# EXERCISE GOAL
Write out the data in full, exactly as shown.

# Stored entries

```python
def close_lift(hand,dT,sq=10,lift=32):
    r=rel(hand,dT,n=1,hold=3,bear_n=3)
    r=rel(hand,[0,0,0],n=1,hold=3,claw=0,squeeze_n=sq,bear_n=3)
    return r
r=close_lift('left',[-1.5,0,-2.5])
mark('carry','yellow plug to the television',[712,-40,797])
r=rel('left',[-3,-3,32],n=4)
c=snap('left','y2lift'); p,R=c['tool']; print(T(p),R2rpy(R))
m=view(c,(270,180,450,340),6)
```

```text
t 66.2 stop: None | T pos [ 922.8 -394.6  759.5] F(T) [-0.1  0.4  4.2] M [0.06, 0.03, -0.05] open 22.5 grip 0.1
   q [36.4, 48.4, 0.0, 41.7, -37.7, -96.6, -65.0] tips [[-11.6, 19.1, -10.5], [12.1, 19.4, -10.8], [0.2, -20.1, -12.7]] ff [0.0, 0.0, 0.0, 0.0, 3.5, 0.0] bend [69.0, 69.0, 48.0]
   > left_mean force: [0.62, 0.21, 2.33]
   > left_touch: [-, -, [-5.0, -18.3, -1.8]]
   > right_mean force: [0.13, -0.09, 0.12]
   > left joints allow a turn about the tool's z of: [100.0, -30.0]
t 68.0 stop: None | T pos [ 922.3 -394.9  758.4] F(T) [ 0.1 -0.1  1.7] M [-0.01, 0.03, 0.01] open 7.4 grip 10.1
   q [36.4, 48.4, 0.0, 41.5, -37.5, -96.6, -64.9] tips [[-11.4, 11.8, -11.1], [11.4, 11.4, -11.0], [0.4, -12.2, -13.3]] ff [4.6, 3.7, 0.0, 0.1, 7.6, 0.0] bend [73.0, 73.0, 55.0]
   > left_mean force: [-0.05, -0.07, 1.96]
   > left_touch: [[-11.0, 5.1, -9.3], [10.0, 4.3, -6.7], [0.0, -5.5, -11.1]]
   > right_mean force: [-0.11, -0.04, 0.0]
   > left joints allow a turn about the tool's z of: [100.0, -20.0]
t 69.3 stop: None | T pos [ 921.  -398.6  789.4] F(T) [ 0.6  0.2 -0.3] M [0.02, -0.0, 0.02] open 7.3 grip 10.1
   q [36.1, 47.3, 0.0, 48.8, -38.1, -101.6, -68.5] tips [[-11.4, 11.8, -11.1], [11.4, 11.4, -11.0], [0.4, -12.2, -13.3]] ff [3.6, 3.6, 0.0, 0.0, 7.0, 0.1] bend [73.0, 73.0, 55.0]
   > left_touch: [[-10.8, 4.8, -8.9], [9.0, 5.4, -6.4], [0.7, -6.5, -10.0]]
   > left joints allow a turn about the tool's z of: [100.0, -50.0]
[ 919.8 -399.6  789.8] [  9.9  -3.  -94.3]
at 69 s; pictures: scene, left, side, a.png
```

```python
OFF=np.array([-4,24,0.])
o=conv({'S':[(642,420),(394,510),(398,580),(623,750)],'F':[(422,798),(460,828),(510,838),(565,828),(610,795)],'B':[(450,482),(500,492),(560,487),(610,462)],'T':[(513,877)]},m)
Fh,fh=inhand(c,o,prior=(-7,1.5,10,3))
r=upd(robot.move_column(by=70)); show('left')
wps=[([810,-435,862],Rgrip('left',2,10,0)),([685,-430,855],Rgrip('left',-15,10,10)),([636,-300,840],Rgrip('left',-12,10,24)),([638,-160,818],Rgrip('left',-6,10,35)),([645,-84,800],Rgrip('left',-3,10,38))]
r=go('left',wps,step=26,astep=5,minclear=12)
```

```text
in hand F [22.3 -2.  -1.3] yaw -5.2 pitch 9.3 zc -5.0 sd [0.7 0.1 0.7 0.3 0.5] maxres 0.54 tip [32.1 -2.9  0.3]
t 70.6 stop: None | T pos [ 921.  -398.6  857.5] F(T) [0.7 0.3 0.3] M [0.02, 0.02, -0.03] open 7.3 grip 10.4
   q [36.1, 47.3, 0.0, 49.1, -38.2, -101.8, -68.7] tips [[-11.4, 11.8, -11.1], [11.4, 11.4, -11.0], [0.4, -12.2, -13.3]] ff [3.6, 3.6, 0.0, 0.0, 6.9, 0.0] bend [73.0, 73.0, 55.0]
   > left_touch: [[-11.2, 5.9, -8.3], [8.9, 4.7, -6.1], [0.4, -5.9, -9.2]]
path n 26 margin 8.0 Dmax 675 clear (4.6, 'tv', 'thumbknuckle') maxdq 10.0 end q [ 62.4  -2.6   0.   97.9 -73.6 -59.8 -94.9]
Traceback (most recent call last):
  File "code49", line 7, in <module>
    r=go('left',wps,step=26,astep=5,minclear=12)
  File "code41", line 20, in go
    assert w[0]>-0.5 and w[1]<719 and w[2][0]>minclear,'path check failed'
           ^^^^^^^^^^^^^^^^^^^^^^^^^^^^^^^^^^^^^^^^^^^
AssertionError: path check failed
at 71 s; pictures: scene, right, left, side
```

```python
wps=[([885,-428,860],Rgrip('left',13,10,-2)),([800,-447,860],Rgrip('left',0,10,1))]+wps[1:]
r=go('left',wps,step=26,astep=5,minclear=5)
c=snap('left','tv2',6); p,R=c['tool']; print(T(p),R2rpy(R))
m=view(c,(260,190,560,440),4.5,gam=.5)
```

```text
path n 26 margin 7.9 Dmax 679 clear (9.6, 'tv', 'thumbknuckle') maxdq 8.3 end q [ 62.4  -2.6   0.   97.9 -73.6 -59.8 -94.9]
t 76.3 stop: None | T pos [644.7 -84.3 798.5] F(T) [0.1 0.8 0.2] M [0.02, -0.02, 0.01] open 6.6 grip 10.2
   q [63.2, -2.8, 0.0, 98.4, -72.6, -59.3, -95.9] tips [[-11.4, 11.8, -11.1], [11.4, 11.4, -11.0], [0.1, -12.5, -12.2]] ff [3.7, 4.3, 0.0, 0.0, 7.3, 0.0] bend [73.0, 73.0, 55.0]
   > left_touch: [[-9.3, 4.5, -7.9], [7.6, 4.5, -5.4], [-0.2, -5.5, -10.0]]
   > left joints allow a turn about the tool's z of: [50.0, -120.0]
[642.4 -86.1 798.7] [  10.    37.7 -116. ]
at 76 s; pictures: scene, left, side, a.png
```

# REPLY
```python
def close_lift(hand,dT,sq=10,lift=32):
    r=rel(hand,dT,n=1,hold=3,bear_n=3)
    r=rel(hand,[0,0,0],n=1,hold=3,claw=0,squeeze_n=sq,bear_n=3)
    return r
r=close_lift('left',[-1.5,0,-2.5])
mark('carry','yellow plug to the television',[712,-40,797])
r=rel('left',[-3,-3,32],n=4)
c=snap('left','y2lift'); p,R=c['tool']; print(T(p),R2rpy(R))
m=view(c,(270,180,450,340),6)
```

```text
t 66.2 stop: None | T pos [ 922.8 -394.6  759.5] F(T) [-0.1  0.4  4.2] M [0.06, 0.03, -0.05] open 22.5 grip 0.1
   q [36.4, 48.4, 0.0, 41.7, -37.7, -96.6, -65.0] tips [[-11.6, 19.1, -10.5], [12.1, 19.4, -10.8], [0.2, -20.1, -12.7]] ff [0.0, 0.0, 0.0, 0.0, 3.5, 0.0] bend [69.0, 69.0, 48.0]
   > left_mean force: [0.62, 0.21, 2.33]
   > left_touch: [-, -, [-5.0, -18.3, -1.8]]
   > right_mean force: [0.13, -0.09, 0.12]
   > left joints allow a turn about the tool's z of: [100.0, -30.0]
t 68.0 stop: None | T pos [ 922.3 -394.9  758.4] F(T) [ 0.1 -0.1  1.7] M [-0.01, 0.03, 0.01] open 7.4 grip 10.1
   q [36.4, 48.4, 0.0, 41.5, -37.5, -96.6, -64.9] tips [[-11.4, 11.8, -11.1], [11.4, 11.4, -11.0], [0.4, -12.2, -13.3]] ff [4.6, 3.7, 0.0, 0.1, 7.6, 0.0] bend [73.0, 73.0, 55.0]
   > left_mean force: [-0.05, -0.07, 1.96]
   > left_touch: [[-11.0, 5.1, -9.3], [10.0, 4.3, -6.7], [0.0, -5.5, -11.1]]
   > right_mean force: [-0.11, -0.04, 0.0]
   > left joints allow a turn about the tool's z of: [100.0, -20.0]
t 69.3 stop: None | T pos [ 921.  -398.6  789.4] F(T) [ 0.6  0.2 -0.3] M [0.02, -0.0, 0.02] open 7.3 grip 10.1
   q [36.1, 47.3, 0.0, 48.8, -38.1, -101.6, -68.5] tips [[-11.4, 11.8, -11.1], [11.4, 11.4, -11.0], [0.4, -12.2, -13.3]] ff [3.6, 3.6, 0.0, 0.0, 7.0, 0.1] bend [73.0, 73.0, 55.0]
   > left_touch: [[-10.8, 4.8, -8.9], [9.0, 5.4, -6.4], [0.7, -6.5, -10.0]]
   > left joints allow a turn about the tool's z of: [100.0, -50.0]
[ 919.8 -399.6  789.8] [  9.9  -3.  -94.3]
at 69 s; pictures: scene, left, side, a.png
```

```python
OFF=np.array([-4,24,0.])
o=conv({'S':[(642,420),(394,510),(398,580),(623,750)],'F':[(422,798),(460,828),(510,838),(565,828),(610,795)],'B':[(450,482),(500,492),(560,487),(610,462)],'T':[(513,877)]},m)
Fh,fh=inhand(c,o,prior=(-7,1.5,10,3))
r=upd(robot.move_column(by=70)); show('left')
wps=[([810,-435,862],Rgrip('left',2,10,0)),([685,-430,855],Rgrip('left',-15,10,10)),([636,-300,840],Rgrip('left',-12,10,24)),([638,-160,818],Rgrip('left',-6,10,35)),([645,-84,800],Rgrip('left',-3,10,38))]
r=go('left',wps,step=26,astep=5,minclear=12)
```

```text
in hand F [22.3 -2.  -1.3] yaw -5.2 pitch 9.3 zc -5.0 sd [0.7 0.1 0.7 0.3 0.5] maxres 0.54 tip [32.1 -2.9  0.3]
t 70.6 stop: None | T pos [ 921.  -398.6  857.5] F(T) [0.7 0.3 0.3] M [0.02, 0.02, -0.03] open 7.3 grip 10.4
   q [36.1, 47.3, 0.0, 49.1, -38.2, -101.8, -68.7] tips [[-11.4, 11.8, -11.1], [11.4, 11.4, -11.0], [0.4, -12.2, -13.3]] ff [3.6, 3.6, 0.0, 0.0, 6.9, 0.0] bend [73.0, 73.0, 55.0]
   > left_touch: [[-11.2, 5.9, -8.3], [8.9, 4.7, -6.1], [0.4, -5.9, -9.2]]
path n 26 margin 8.0 Dmax 675 clear (4.6, 'tv', 'thumbknuckle') maxdq 10.0 end q [ 62.4  -2.6   0.   97.9 -73.6 -59.8 -94.9]
Traceback (most recent call last):
  File "code49", line 7, in <module>
    r=go('left',wps,step=26,astep=5,minclear=12)
  File "code41", line 20, in go
    assert w[0]>-0.5 and w[1]<719 and w[2][0]>minclear,'path check failed'
           ^^^^^^^^^^^^^^^^^^^^^^^^^^^^^^^^^^^^^^^^^^^
AssertionError: path check failed
at 71 s; pictures: scene, right, left, side
```

```python
wps=[([885,-428,860],Rgrip('left',13,10,-2)),([800,-447,860],Rgrip('left',0,10,1))]+wps[1:]
r=go('left',wps,step=26,astep=5,minclear=5)
c=snap('left','tv2',6); p,R=c['tool']; print(T(p),R2rpy(R))
m=view(c,(260,190,560,440),4.5,gam=.5)
```

```text
path n 26 margin 7.9 Dmax 679 clear (9.6, 'tv', 'thumbknuckle') maxdq 8.3 end q [ 62.4  -2.6   0.   97.9 -73.6 -59.8 -94.9]
t 76.3 stop: None | T pos [644.7 -84.3 798.5] F(T) [0.1 0.8 0.2] M [0.02, -0.02, 0.01] open 6.6 grip 10.2
   q [63.2, -2.8, 0.0, 98.4, -72.6, -59.3, -95.9] tips [[-11.4, 11.8, -11.1], [11.4, 11.4, -11.0], [0.1, -12.5, -12.2]] ff [3.7, 4.3, 0.0, 0.0, 7.3, 0.0] bend [73.0, 73.0, 55.0]
   > left_touch: [[-9.3, 4.5, -7.9], [7.6, 4.5, -5.4], [-0.2, -5.5, -10.0]]
   > left joints allow a turn about the tool's z of: [50.0, -120.0]
[642.4 -86.1 798.7] [  10.    37.7 -116. ]
at 76 s; pictures: scene, left, side, a.png
```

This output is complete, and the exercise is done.